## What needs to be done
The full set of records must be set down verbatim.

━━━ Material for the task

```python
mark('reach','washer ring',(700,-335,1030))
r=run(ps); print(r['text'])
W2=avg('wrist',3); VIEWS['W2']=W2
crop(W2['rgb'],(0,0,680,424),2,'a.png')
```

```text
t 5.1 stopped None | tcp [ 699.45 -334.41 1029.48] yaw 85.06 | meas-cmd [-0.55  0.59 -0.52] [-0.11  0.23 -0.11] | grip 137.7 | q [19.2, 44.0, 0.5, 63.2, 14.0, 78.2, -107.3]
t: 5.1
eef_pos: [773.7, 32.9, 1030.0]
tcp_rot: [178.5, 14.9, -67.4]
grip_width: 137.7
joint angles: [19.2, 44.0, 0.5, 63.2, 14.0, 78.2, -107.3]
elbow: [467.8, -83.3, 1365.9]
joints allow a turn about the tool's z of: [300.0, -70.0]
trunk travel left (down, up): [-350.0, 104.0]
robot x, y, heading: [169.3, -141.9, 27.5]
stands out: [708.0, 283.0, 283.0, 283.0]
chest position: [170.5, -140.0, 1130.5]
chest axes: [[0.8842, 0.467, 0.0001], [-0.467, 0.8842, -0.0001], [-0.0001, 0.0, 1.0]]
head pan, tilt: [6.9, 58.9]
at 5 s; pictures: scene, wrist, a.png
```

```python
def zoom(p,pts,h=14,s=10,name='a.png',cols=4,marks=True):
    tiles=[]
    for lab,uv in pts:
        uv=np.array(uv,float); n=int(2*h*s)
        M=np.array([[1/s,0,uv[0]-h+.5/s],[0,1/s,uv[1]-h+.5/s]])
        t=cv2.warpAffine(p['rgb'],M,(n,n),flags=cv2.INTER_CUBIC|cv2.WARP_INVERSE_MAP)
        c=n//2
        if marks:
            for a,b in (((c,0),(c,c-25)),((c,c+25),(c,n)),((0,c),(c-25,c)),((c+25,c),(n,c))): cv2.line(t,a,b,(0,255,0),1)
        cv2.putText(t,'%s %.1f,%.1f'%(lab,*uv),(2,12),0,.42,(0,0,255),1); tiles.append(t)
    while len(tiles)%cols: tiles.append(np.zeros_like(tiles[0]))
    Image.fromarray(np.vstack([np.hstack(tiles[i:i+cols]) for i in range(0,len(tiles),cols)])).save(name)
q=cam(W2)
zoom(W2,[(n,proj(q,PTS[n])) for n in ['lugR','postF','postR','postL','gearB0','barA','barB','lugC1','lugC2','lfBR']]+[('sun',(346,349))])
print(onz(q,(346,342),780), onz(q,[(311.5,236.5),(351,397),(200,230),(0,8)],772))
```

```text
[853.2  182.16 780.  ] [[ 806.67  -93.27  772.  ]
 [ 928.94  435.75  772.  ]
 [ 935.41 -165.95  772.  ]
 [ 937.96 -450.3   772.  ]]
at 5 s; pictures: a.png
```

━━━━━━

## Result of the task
```python
mark('reach','washer ring',(700,-335,1030))
r=run(ps); print(r['text'])
W2=avg('wrist',3); VIEWS['W2']=W2
crop(W2['rgb'],(0,0,680,424),2,'a.png')
```

```text
t 5.1 stopped None | tcp [ 699.45 -334.41 1029.48] yaw 85.06 | meas-cmd [-0.55  0.59 -0.52] [-0.11  0.23 -0.11] | grip 137.7 | q [19.2, 44.0, 0.5, 63.2, 14.0, 78.2, -107.3]
t: 5.1
eef_pos: [773.7, 32.9, 1030.0]
tcp_rot: [178.5, 14.9, -67.4]
grip_width: 137.7
joint angles: [19.2, 44.0, 0.5, 63.2, 14.0, 78.2, -107.3]
elbow: [467.8, -83.3, 1365.9]
joints allow a turn about the tool's z of: [300.0, -70.0]
trunk travel left (down, up): [-350.0, 104.0]
robot x, y, heading: [169.3, -141.9, 27.5]
stands out: [708.0, 283.0, 283.0, 283.0]
chest position: [170.5, -140.0, 1130.5]
chest axes: [[0.8842, 0.467, 0.0001], [-0.467, 0.8842, -0.0001], [-0.0001, 0.0, 1.0]]
head pan, tilt: [6.9, 58.9]
at 5 s; pictures: scene, wrist, a.png
```

```python
def zoom(p,pts,h=14,s=10,name='a.png',cols=4,marks=True):
    tiles=[]
    for lab,uv in pts:
        uv=np.array(uv,float); n=int(2*h*s)
        M=np.array([[1/s,0,uv[0]-h+.5/s],[0,1/s,uv[1]-h+.5/s]])
        t=cv2.warpAffine(p['rgb'],M,(n,n),flags=cv2.INTER_CUBIC|cv2.WARP_INVERSE_MAP)
        c=n//2
        if marks:
            for a,b in (((c,0),(c,c-25)),((c,c+25),(c,n)),((0,c),(c-25,c)),((c+25,c),(n,c))): cv2.line(t,a,b,(0,255,0),1)
        cv2.putText(t,'%s %.1f,%.1f'%(lab,*uv),(2,12),0,.42,(0,0,255),1); tiles.append(t)
    while len(tiles)%cols: tiles.append(np.zeros_like(tiles[0]))
    Image.fromarray(np.vstack([np.hstack(tiles[i:i+cols]) for i in range(0,len(tiles),cols)])).save(name)
q=cam(W2)
zoom(W2,[(n,proj(q,PTS[n])) for n in ['lugR','postF','postR','postL','gearB0','barA','barB','lugC1','lugC2','lfBR']]+[('sun',(346,349))])
print(onz(q,(346,342),780), onz(q,[(311.5,236.5),(351,397),(200,230),(0,8)],772))
```

```text
[853.2  182.16 780.  ] [[ 806.67  -93.27  772.  ]
 [ 928.94  435.75  772.  ]
 [ 935.41 -165.95  772.  ]
 [ 937.96 -450.3   772.  ]]
at 5 s; pictures: a.png
```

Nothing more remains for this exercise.